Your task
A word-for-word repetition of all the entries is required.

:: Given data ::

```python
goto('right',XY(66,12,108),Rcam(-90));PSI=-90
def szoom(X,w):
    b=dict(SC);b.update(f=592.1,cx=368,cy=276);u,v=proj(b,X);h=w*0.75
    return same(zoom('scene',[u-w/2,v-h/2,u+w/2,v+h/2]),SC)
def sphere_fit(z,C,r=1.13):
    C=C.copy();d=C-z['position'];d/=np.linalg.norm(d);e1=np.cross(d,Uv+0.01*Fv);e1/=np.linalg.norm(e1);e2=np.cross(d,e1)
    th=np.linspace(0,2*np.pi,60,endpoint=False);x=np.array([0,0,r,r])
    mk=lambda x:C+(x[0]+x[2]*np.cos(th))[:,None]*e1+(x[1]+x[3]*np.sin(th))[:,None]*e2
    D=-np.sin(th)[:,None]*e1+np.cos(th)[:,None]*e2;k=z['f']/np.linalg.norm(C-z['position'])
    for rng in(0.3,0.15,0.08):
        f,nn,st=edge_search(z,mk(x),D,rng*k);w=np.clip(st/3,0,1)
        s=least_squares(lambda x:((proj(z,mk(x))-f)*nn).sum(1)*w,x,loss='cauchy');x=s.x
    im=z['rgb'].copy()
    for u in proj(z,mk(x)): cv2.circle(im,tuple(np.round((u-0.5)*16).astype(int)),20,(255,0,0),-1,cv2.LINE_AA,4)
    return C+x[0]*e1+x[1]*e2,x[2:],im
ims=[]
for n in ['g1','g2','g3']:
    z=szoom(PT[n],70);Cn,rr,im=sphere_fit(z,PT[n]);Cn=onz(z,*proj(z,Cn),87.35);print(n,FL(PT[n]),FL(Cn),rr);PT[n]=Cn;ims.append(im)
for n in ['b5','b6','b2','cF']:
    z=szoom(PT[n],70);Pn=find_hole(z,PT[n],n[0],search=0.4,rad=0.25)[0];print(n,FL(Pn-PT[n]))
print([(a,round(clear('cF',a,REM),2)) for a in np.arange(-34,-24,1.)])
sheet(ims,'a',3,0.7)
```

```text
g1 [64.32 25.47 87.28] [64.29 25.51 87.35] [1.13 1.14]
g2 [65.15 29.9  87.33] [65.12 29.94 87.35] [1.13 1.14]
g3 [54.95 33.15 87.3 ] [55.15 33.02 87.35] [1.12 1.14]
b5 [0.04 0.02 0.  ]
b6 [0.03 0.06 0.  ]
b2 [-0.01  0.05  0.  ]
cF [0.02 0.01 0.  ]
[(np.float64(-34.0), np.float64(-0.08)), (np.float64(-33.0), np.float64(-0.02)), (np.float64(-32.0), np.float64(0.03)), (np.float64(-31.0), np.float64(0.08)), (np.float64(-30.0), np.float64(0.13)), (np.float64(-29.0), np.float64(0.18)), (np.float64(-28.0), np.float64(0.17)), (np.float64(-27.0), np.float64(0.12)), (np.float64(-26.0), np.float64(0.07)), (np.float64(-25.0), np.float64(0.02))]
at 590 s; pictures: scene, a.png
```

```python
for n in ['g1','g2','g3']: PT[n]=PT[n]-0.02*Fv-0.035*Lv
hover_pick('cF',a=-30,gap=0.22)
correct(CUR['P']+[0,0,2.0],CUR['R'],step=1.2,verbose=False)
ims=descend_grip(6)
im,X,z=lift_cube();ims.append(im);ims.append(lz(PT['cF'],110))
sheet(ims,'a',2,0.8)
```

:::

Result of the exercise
```python
goto('right',XY(66,12,108),Rcam(-90));PSI=-90
def szoom(X,w):
    b=dict(SC);b.update(f=592.1,cx=368,cy=276);u,v=proj(b,X);h=w*0.75
    return same(zoom('scene',[u-w/2,v-h/2,u+w/2,v+h/2]),SC)
def sphere_fit(z,C,r=1.13):
    C=C.copy();d=C-z['position'];d/=np.linalg.norm(d);e1=np.cross(d,Uv+0.01*Fv);e1/=np.linalg.norm(e1);e2=np.cross(d,e1)
    th=np.linspace(0,2*np.pi,60,endpoint=False);x=np.array([0,0,r,r])
    mk=lambda x:C+(x[0]+x[2]*np.cos(th))[:,None]*e1+(x[1]+x[3]*np.sin(th))[:,None]*e2
    D=-np.sin(th)[:,None]*e1+np.cos(th)[:,None]*e2;k=z['f']/np.linalg.norm(C-z['position'])
    for rng in(0.3,0.15,0.08):
        f,nn,st=edge_search(z,mk(x),D,rng*k);w=np.clip(st/3,0,1)
        s=least_squares(lambda x:((proj(z,mk(x))-f)*nn).sum(1)*w,x,loss='cauchy');x=s.x
    im=z['rgb'].copy()
    for u in proj(z,mk(x)): cv2.circle(im,tuple(np.round((u-0.5)*16).astype(int)),20,(255,0,0),-1,cv2.LINE_AA,4)
    return C+x[0]*e1+x[1]*e2,x[2:],im
ims=[]
for n in ['g1','g2','g3']:
    z=szoom(PT[n],70);Cn,rr,im=sphere_fit(z,PT[n]);Cn=onz(z,*proj(z,Cn),87.35);print(n,FL(PT[n]),FL(Cn),rr);PT[n]=Cn;ims.append(im)
for n in ['b5','b6','b2','cF']:
    z=szoom(PT[n],70);Pn=find_hole(z,PT[n],n[0],search=0.4,rad=0.25)[0];print(n,FL(Pn-PT[n]))
print([(a,round(clear('cF',a,REM),2)) for a in np.arange(-34,-24,1.)])
sheet(ims,'a',3,0.7)
```

```text
g1 [64.32 25.47 87.28] [64.29 25.51 87.35] [1.13 1.14]
g2 [65.15 29.9  87.33] [65.12 29.94 87.35] [1.13 1.14]
g3 [54.95 33.15 87.3 ] [55.15 33.02 87.35] [1.12 1.14]
b5 [0.04 0.02 0.  ]
b6 [0.03 0.06 0.  ]
b2 [-0.01  0.05  0.  ]
cF [0.02 0.01 0.  ]
[(np.float64(-34.0), np.float64(-0.08)), (np.float64(-33.0), np.float64(-0.02)), (np.float64(-32.0), np.float64(0.03)), (np.float64(-31.0), np.float64(0.08)), (np.float64(-30.0), np.float64(0.13)), (np.float64(-29.0), np.float64(0.18)), (np.float64(-28.0), np.float64(0.17)), (np.float64(-27.0), np.float64(0.12)), (np.float64(-26.0), np.float64(0.07)), (np.float64(-25.0), np.float64(0.02))]
at 590 s; pictures: scene, a.png
```

```python
for n in ['g1','g2','g3']: PT[n]=PT[n]-0.02*Fv-0.035*Lv
hover_pick('cF',a=-30,gap=0.22)
correct(CUR['P']+[0,0,2.0],CUR['R'],step=1.2,verbose=False)
ims=descend_grip(6)
im,X,z=lift_cube();ims.append(im);ims.append(lz(PT['cF'],110))
sheet(ims,'a',2,0.8)
```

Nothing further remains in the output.